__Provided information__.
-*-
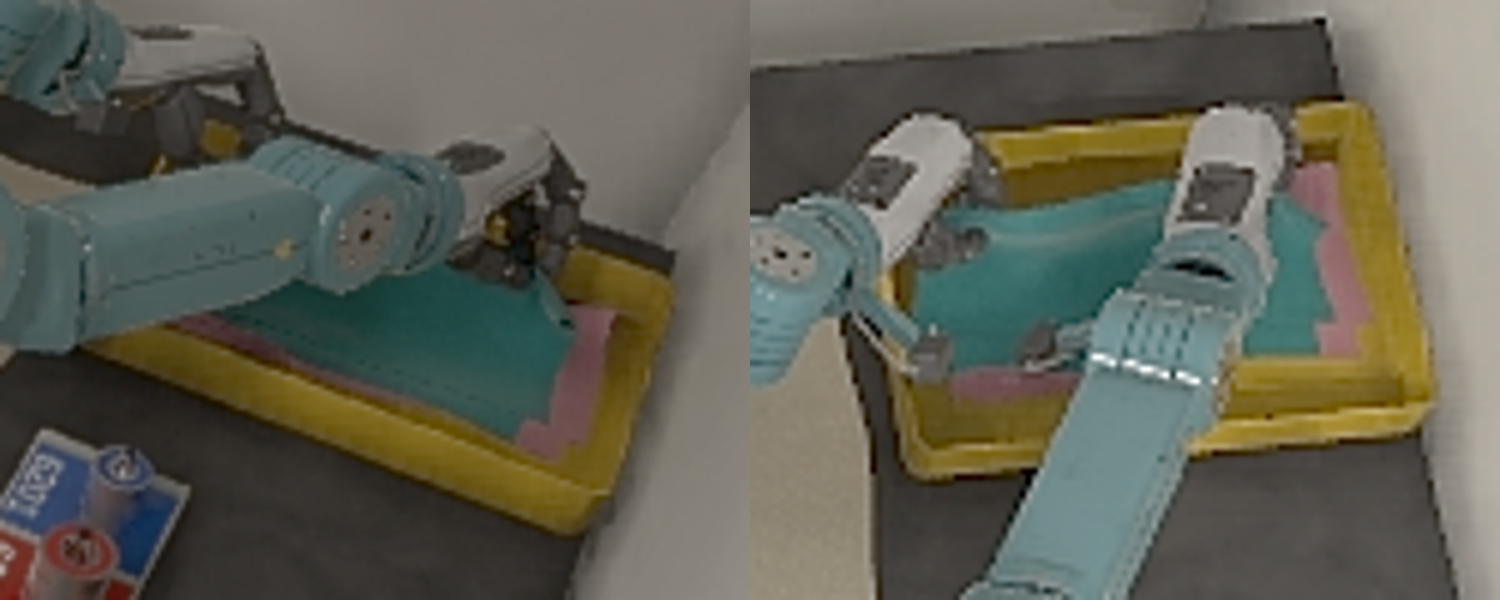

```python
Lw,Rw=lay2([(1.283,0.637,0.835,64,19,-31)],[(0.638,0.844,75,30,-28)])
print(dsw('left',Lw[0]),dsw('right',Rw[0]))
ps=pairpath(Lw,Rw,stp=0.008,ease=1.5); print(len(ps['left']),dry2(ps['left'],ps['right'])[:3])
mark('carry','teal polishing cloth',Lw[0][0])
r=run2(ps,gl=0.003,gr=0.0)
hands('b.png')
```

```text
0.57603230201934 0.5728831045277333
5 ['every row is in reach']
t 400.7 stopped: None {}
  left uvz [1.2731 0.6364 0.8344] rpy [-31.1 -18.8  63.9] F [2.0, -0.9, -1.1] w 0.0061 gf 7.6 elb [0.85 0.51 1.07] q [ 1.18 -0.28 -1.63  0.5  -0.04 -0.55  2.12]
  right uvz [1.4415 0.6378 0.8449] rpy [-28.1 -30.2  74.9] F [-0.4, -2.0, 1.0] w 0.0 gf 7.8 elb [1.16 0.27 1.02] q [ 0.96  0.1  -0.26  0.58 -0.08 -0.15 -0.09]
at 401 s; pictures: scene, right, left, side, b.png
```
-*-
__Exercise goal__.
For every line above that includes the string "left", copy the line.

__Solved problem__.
print(dsw('left',Lw[0]),dsw('right',Rw[0]))
ps=pairpath(Lw,Rw,stp=0.008,ease=1.5); print(len(ps['left']),dry2(ps['left'],ps['right'])[:3])
  left uvz [1.2731 0.6364 0.8344] rpy [-31.1 -18.8  63.9] F [2.0, -0.9, -1.1] w 0.0061 gf 7.6 elb [0.85 0.51 1.07] q [ 1.18 -0.28 -1.63  0.5  -0.04 -0.55  2.12]
at 401 s; pictures: scene, right, left, side, b.png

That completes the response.